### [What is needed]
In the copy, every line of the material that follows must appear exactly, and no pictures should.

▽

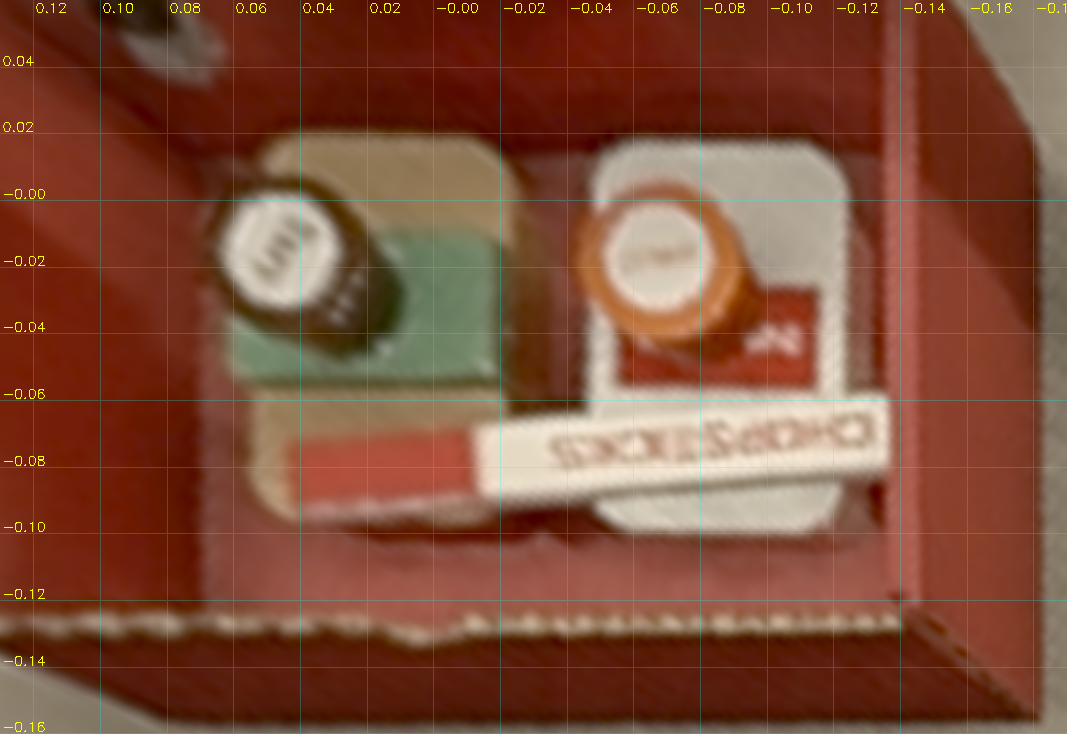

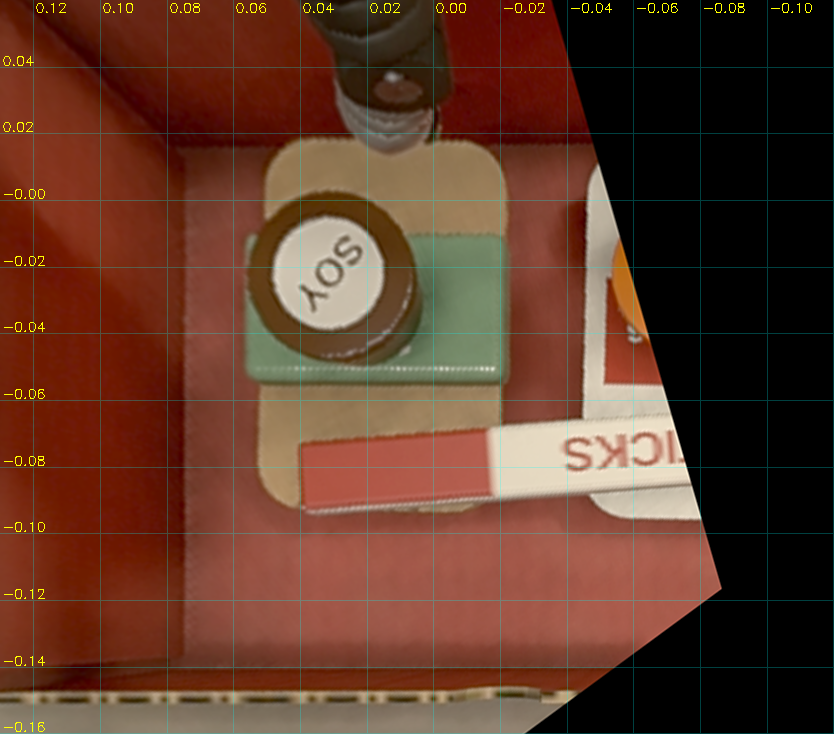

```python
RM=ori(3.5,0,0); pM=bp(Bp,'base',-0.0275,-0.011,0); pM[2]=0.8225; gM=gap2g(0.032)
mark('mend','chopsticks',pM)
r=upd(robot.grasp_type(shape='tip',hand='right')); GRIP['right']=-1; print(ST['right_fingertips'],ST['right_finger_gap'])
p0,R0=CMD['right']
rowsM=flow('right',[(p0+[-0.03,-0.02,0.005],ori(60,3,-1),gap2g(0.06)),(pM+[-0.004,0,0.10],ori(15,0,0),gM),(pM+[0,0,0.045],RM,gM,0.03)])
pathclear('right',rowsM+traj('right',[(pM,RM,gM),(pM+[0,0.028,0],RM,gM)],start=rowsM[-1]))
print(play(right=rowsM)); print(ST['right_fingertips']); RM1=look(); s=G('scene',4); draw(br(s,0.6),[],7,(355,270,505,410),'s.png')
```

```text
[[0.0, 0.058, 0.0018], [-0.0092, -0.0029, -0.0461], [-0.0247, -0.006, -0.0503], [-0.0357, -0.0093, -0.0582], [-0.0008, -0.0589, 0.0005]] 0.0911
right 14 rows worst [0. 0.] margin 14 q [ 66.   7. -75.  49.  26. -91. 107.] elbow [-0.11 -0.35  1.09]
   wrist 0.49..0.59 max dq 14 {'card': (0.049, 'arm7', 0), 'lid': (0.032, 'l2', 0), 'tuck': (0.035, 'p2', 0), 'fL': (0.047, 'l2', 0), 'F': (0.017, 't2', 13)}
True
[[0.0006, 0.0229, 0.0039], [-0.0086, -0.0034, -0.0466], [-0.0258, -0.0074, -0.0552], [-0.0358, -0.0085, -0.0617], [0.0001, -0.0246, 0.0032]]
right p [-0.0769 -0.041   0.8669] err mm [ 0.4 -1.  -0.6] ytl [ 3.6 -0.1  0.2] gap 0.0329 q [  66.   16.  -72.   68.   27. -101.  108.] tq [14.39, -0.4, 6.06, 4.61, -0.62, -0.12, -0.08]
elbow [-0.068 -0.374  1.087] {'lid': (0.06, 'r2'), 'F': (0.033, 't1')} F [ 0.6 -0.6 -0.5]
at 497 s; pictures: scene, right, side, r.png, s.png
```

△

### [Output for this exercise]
```python
RM=ori(3.5,0,0); pM=bp(Bp,'base',-0.0275,-0.011,0); pM[2]=0.8225; gM=gap2g(0.032)
mark('mend','chopsticks',pM)
r=upd(robot.grasp_type(shape='tip',hand='right')); GRIP['right']=-1; print(ST['right_fingertips'],ST['right_finger_gap'])
p0,R0=CMD['right']
rowsM=flow('right',[(p0+[-0.03,-0.02,0.005],ori(60,3,-1),gap2g(0.06)),(pM+[-0.004,0,0.10],ori(15,0,0),gM),(pM+[0,0,0.045],RM,gM,0.03)])
pathclear('right',rowsM+traj('right',[(pM,RM,gM),(pM+[0,0.028,0],RM,gM)],start=rowsM[-1]))
print(play(right=rowsM)); print(ST['right_fingertips']); RM1=look(); s=G('scene',4); draw(br(s,0.6),[],7,(355,270,505,410),'s.png')
```

```text
[[0.0, 0.058, 0.0018], [-0.0092, -0.0029, -0.0461], [-0.0247, -0.006, -0.0503], [-0.0357, -0.0093, -0.0582], [-0.0008, -0.0589, 0.0005]] 0.0911
right 14 rows worst [0. 0.] margin 14 q [ 66.   7. -75.  49.  26. -91. 107.] elbow [-0.11 -0.35  1.09]
   wrist 0.49..0.59 max dq 14 {'card': (0.049, 'arm7', 0), 'lid': (0.032, 'l2', 0), 'tuck': (0.035, 'p2', 0), 'fL': (0.047, 'l2', 0), 'F': (0.017, 't2', 13)}
True
[[0.0006, 0.0229, 0.0039], [-0.0086, -0.0034, -0.0466], [-0.0258, -0.0074, -0.0552], [-0.0358, -0.0085, -0.0617], [0.0001, -0.0246, 0.0032]]
right p [-0.0769 -0.041   0.8669] err mm [ 0.4 -1.  -0.6] ytl [ 3.6 -0.1  0.2] gap 0.0329 q [  66.   16.  -72.   68.   27. -101.  108.] tq [14.39, -0.4, 6.06, 4.61, -0.62, -0.12, -0.08]
elbow [-0.068 -0.374  1.087] {'lid': (0.06, 'r2'), 'F': (0.033, 't1')} F [ 0.6 -0.6 -0.5]
at 497 s; pictures: scene, right, side, r.png, s.png
```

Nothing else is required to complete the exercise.